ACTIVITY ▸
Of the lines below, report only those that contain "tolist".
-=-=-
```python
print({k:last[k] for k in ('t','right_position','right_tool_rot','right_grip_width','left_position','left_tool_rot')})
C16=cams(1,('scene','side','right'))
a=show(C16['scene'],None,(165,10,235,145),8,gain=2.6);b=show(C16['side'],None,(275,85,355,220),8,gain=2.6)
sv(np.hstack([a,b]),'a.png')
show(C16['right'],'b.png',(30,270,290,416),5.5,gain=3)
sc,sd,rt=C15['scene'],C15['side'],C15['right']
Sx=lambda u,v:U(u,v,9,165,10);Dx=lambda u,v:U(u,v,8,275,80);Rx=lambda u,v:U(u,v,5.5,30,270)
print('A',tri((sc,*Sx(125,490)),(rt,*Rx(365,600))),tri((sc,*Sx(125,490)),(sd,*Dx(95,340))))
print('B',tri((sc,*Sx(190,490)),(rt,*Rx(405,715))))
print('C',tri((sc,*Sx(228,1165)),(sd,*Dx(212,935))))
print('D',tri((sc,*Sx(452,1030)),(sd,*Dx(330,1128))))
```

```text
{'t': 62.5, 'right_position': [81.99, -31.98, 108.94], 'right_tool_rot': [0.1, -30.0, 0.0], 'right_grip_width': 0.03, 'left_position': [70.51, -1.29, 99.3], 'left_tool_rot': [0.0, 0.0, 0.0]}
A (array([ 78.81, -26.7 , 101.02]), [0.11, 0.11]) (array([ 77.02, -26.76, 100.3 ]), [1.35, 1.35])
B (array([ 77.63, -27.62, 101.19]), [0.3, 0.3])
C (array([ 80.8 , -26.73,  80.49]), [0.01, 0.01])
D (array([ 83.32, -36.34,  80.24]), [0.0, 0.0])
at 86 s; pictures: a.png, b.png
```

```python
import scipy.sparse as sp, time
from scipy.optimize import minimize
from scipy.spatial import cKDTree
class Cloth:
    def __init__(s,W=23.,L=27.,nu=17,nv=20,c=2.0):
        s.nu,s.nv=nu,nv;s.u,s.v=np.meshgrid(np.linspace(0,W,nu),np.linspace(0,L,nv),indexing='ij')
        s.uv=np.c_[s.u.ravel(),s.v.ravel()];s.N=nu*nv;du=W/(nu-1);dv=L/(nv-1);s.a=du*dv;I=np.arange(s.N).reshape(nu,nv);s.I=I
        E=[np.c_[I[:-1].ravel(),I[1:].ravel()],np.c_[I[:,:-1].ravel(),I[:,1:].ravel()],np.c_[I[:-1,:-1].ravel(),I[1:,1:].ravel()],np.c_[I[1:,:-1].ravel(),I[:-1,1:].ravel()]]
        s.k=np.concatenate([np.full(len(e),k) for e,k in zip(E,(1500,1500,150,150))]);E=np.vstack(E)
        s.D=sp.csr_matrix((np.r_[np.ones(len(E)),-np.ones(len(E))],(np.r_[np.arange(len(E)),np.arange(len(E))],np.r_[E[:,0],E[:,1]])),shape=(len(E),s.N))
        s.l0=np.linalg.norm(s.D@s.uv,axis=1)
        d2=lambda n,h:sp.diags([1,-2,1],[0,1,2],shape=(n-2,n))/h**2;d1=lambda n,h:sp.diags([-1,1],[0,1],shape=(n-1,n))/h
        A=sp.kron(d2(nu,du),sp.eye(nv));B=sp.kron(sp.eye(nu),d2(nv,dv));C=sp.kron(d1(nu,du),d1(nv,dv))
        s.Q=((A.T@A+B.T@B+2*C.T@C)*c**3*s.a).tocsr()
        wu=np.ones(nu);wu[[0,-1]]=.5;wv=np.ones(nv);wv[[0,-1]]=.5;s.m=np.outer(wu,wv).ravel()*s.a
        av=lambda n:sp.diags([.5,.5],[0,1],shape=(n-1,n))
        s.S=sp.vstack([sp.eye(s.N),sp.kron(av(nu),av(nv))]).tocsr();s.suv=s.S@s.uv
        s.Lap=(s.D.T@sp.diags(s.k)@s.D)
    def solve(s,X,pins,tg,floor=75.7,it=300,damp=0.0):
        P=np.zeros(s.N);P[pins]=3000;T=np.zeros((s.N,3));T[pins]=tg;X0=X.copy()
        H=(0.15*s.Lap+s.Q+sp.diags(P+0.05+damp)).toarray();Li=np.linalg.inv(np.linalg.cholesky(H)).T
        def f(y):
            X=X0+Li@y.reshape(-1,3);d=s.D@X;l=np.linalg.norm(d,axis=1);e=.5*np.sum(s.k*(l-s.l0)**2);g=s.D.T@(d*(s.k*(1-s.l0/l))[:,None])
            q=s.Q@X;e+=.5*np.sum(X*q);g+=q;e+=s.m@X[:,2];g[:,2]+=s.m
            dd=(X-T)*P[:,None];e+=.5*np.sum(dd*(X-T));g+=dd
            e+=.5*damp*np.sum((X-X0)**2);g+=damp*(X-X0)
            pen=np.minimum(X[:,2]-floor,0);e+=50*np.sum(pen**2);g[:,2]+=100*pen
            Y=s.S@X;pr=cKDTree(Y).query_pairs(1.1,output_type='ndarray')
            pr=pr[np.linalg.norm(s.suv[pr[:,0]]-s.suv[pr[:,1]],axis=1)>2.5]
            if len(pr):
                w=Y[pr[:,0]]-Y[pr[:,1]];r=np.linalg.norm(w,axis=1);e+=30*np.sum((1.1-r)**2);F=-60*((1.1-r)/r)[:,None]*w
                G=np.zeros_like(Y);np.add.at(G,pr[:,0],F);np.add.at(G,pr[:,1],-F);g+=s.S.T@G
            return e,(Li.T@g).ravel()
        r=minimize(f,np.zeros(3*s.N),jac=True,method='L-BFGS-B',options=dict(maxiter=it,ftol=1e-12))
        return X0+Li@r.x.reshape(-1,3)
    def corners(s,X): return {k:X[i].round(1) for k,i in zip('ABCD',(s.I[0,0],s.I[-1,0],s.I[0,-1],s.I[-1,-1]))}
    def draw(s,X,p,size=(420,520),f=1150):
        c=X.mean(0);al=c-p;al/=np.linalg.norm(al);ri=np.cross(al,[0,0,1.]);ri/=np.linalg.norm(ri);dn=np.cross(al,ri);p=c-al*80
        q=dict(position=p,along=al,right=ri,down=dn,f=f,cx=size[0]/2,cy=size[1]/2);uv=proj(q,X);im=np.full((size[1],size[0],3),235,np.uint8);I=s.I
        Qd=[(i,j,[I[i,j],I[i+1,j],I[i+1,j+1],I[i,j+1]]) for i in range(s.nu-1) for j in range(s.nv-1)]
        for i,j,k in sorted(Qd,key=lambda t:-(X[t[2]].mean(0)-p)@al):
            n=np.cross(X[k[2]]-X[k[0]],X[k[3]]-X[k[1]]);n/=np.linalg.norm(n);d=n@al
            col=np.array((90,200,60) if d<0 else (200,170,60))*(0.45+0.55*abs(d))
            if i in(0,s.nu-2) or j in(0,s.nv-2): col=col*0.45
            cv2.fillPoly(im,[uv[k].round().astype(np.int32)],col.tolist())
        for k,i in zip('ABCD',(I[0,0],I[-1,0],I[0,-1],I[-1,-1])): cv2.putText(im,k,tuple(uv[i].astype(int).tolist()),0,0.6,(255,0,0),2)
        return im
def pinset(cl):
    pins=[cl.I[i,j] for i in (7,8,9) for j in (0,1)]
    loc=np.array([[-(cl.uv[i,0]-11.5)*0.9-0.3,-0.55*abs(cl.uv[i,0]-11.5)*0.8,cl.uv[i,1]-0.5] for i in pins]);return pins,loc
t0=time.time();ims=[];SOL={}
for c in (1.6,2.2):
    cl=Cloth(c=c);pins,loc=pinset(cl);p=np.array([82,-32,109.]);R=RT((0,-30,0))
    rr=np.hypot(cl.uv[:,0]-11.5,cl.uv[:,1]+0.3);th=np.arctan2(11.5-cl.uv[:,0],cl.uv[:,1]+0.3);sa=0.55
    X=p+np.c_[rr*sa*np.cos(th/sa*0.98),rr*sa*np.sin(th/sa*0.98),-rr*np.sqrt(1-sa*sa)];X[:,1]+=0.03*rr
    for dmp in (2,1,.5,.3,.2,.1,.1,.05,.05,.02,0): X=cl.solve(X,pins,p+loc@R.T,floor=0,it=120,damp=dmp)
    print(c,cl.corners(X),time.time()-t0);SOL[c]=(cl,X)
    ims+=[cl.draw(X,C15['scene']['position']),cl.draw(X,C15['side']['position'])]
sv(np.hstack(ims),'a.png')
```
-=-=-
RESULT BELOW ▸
            cv2.fillPoly(im,[uv[k].round().astype(np.int32)],col.tolist())
        for k,i in zip('ABCD',(I[0,0],I[-1,0],I[0,-1],I[-1,-1])): cv2.putText(im,k,tuple(uv[i].astype(int).tolist()),0,0.6,(255,0,0),2)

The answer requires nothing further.